Apple's all-new Mac Pro release is now 2019

Apple's all-new Mac Pro won't arrive until 2019, the company has confirmed, the handiwork of a new team focused on the demands of professional users. Long-anticipated by the pro-creatives that have in many cases been vocal with their complaints that Apple's current range overlooks their needs, plenty about the new Mac Pro remains a mystery.

Apple, though, is pulling the curtain back just a little. A year ago, it sat down with select media and made an unexpected confession: it had got the cylindrical Mac Pro wrong, and was "completely rethinking" what its replacement would be. At the time it suggested the new Mac Pro might arrive in 2018, though without any promises. Now, it seems, it'll be 2019 before we see their handiwork.

On the hardware side, last year Apple conceded that it had placed a bet with the Mac Pro on multiple GPUs working in tandem being the primary architecture. Instead, the graphics industry opted for single, potent GPUs working under heavy load. The result of that mistake was a thermal nightmare, and a complete reconsideration of just what makes for a Mac Pro so, well, "pro".

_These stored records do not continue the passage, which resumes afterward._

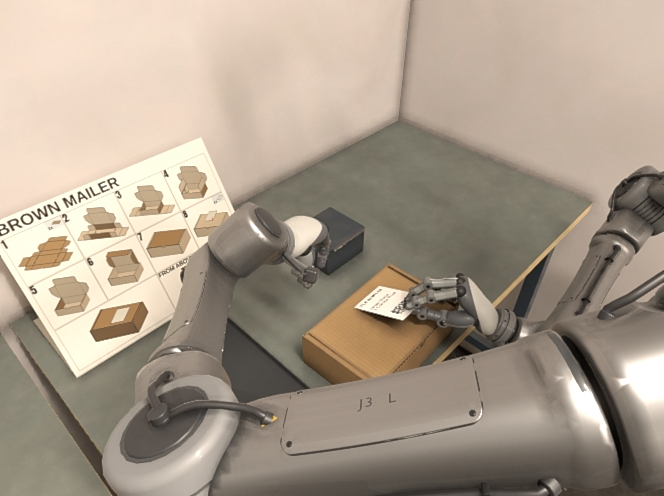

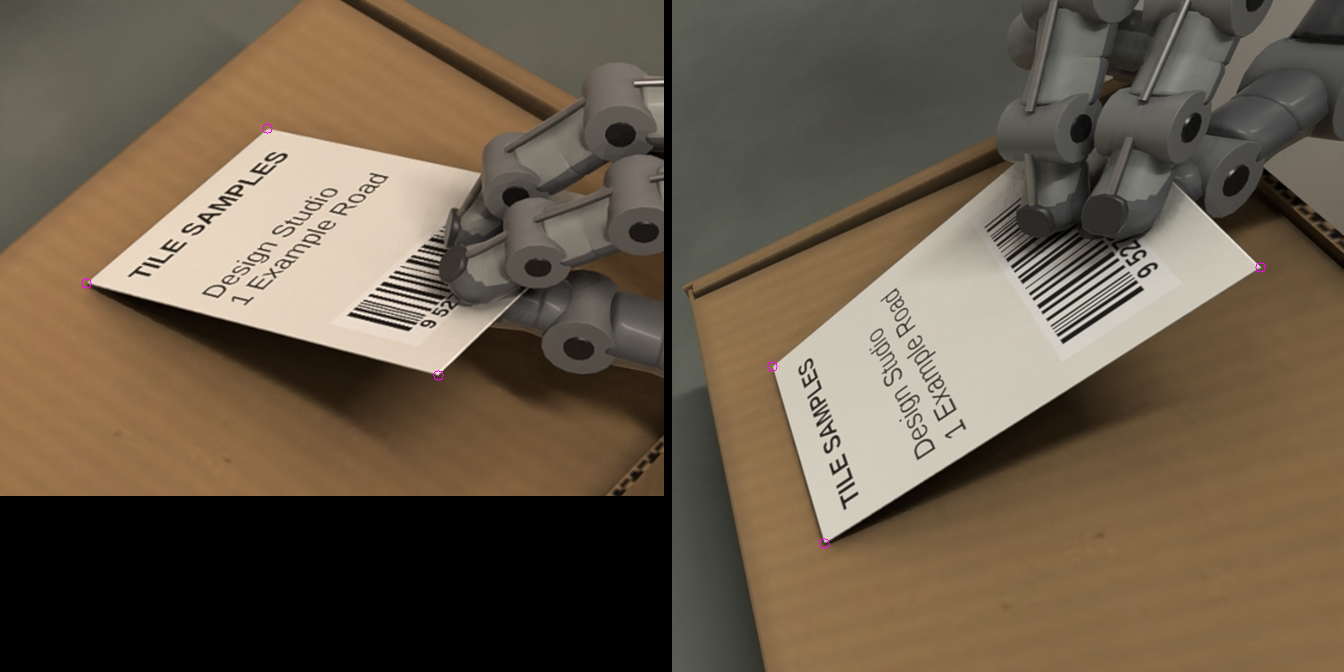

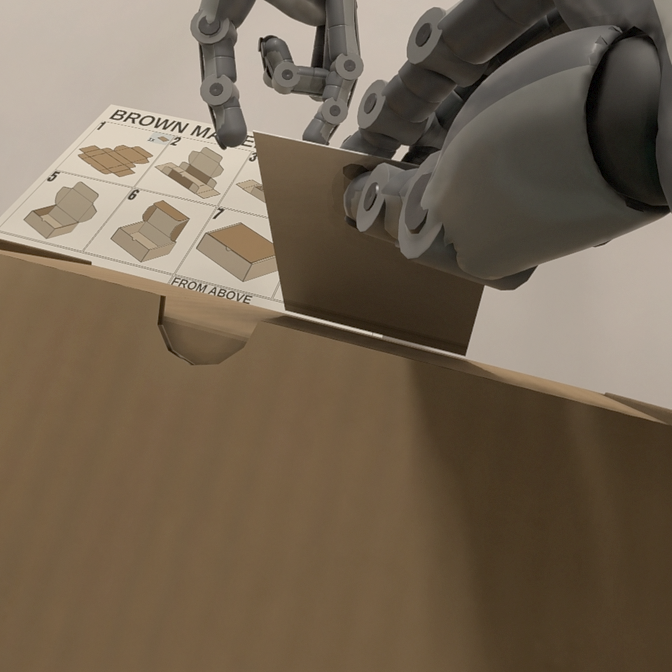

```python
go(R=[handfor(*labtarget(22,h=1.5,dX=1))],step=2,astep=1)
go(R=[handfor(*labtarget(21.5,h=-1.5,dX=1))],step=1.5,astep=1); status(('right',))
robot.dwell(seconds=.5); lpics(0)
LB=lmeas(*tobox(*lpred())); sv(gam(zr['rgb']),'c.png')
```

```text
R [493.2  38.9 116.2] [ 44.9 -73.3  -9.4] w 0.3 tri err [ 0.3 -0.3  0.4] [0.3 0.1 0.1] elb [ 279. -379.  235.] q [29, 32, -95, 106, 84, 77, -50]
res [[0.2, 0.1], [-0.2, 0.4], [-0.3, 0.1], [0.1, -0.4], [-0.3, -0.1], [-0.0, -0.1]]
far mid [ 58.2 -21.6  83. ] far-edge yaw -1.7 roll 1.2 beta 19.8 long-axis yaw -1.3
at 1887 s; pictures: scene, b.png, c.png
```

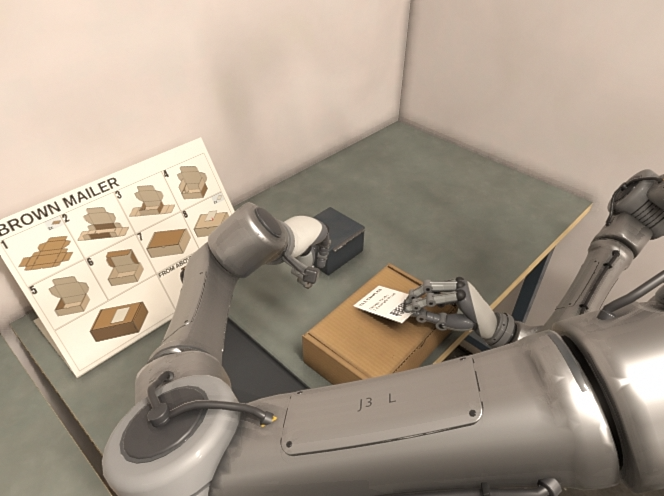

That prompted the creation of a team specially focused on exactly what professional users want from their hardware and software. Dubbed the Pro Workflow Team, it's under John Ternus and has tight links to the engineering division that will be responsible for the final Mac Pro hardware, TechCrunch reports. Unusually, while Apple is making all the expected noises about talking to pro-creatives about their needs, it's also going further than that.

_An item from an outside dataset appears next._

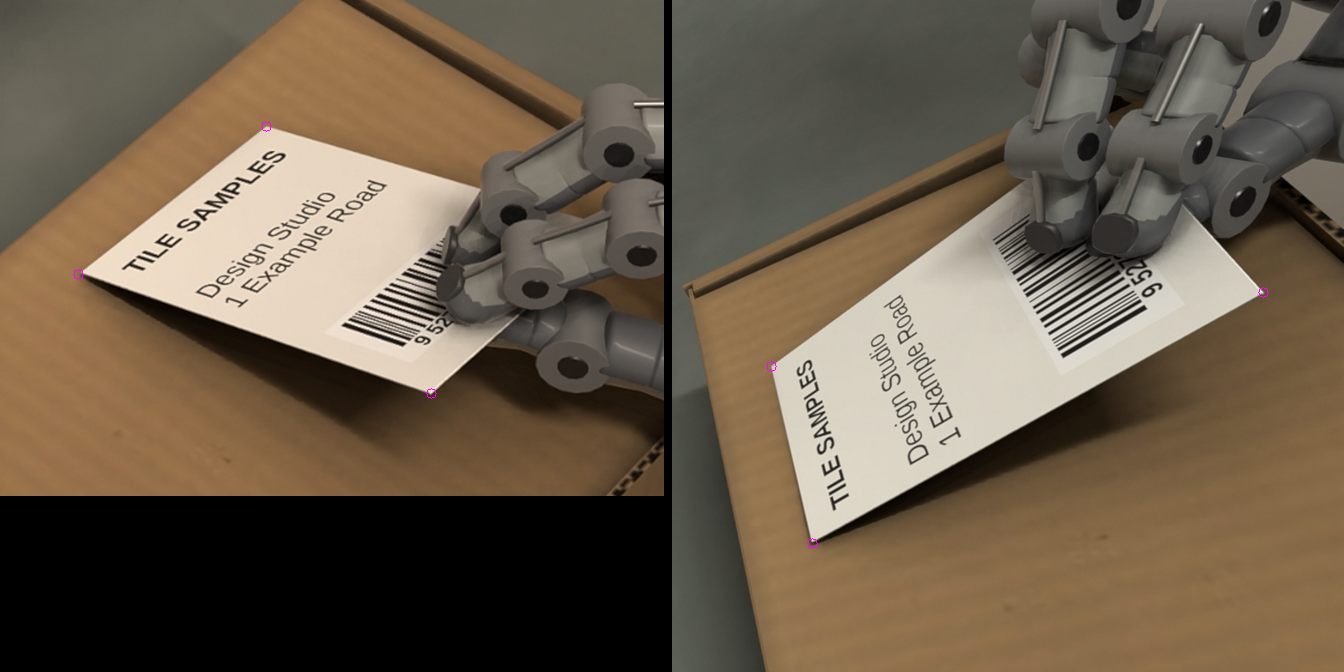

Turns out, the sort of users Apple is hoping to tempt with the Mac Pro are often using their computers for highly secretive purposes: movies yet to be released, for example. While they might have a long wish-list of what they'd like to see from the upcoming computer, they're limited in what they can actually discuss. So, Apple decided to bring in creatives of its own, either contact or full-time, who will use the prototypes to work on actual projects and then give feedback as to how the whole thing worked out.

"We've been focusing on visual effects and video editing and 3D animation and music production as well," Ternus told TechCrunch. The upshot to that isn't just generally well-specified machines, but ones which truly fit smoothly into pro-workflows. That could be avoiding processing lag when it's most frustrating, or rearranging how drivers are managed to cut out the tiny hiccups that add up over hundreds of repetitions during the course of a typical day.

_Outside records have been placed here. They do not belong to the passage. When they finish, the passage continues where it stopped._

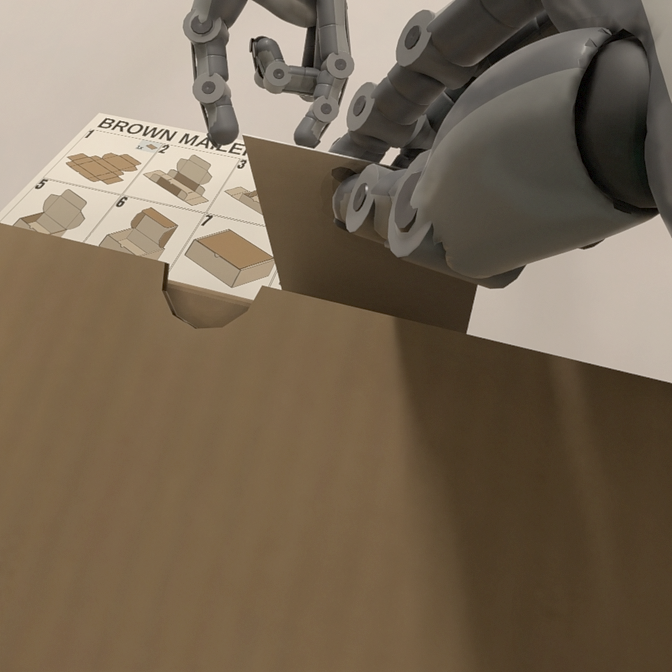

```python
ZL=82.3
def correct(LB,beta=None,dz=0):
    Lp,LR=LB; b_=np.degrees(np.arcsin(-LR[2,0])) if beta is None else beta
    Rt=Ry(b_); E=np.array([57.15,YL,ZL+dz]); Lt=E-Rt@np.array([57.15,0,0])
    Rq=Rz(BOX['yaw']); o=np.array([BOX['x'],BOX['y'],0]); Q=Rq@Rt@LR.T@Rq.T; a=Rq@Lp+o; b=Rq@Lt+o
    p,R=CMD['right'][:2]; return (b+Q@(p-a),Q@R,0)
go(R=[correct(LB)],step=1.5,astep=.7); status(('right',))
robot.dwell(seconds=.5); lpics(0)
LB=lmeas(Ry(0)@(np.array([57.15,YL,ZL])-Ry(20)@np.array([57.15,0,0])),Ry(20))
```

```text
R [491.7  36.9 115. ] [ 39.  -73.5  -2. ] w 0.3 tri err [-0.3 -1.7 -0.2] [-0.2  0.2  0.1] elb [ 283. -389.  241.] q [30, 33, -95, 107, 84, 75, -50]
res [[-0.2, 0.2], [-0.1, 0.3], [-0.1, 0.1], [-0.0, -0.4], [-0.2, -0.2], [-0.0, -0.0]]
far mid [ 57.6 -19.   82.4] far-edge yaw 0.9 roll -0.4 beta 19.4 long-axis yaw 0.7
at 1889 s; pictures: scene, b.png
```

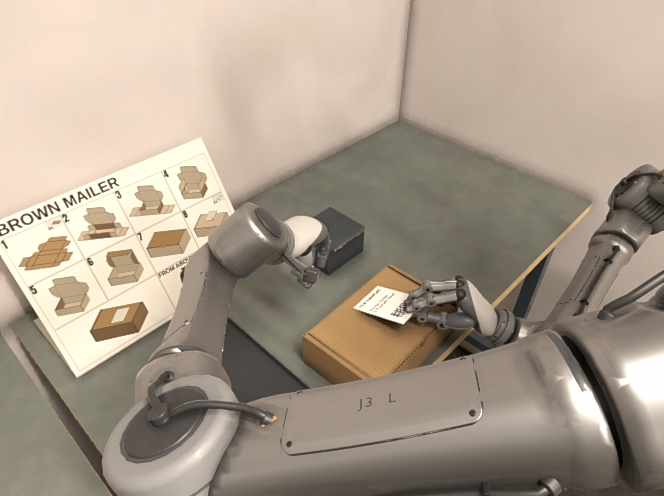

That's all well and good for those working on Apple's internal test projects, but for everybody outside the company waiting on a new Mac Pro, there are still some huge questions. Apple is still apparently committed to making a modular machine, though the form that modularity is unclear. If you're hoping for a big chassis with lots of open slots and bays, for example, you might end up disappointed: TechCrunch says it saw Apple experimenting with external GPUs, Thunderbolt 3 peripherals, and using iPad Pro as an input device with highly customizable interfaces.

What that means for the 2019 Mac Pro is unclear at this stage. Certainly, Apple's strategy to use external peripherals and expansion with the existing, cylindrical Mac Pro failed to catch on, though some of that has arguably been down to the paucity of Thunderbolt 2 accessories. macOS is, meanwhile, only just getting up to speed with Thunderbolt 3 external GPUs.

How much of the old Mac's failure was timing, therefore, and how much was an inherent misunderstanding of what professionals want and need remains a point of argument. We won't hear Apple's voice in that until it decides to show us the new Mac Pro next year.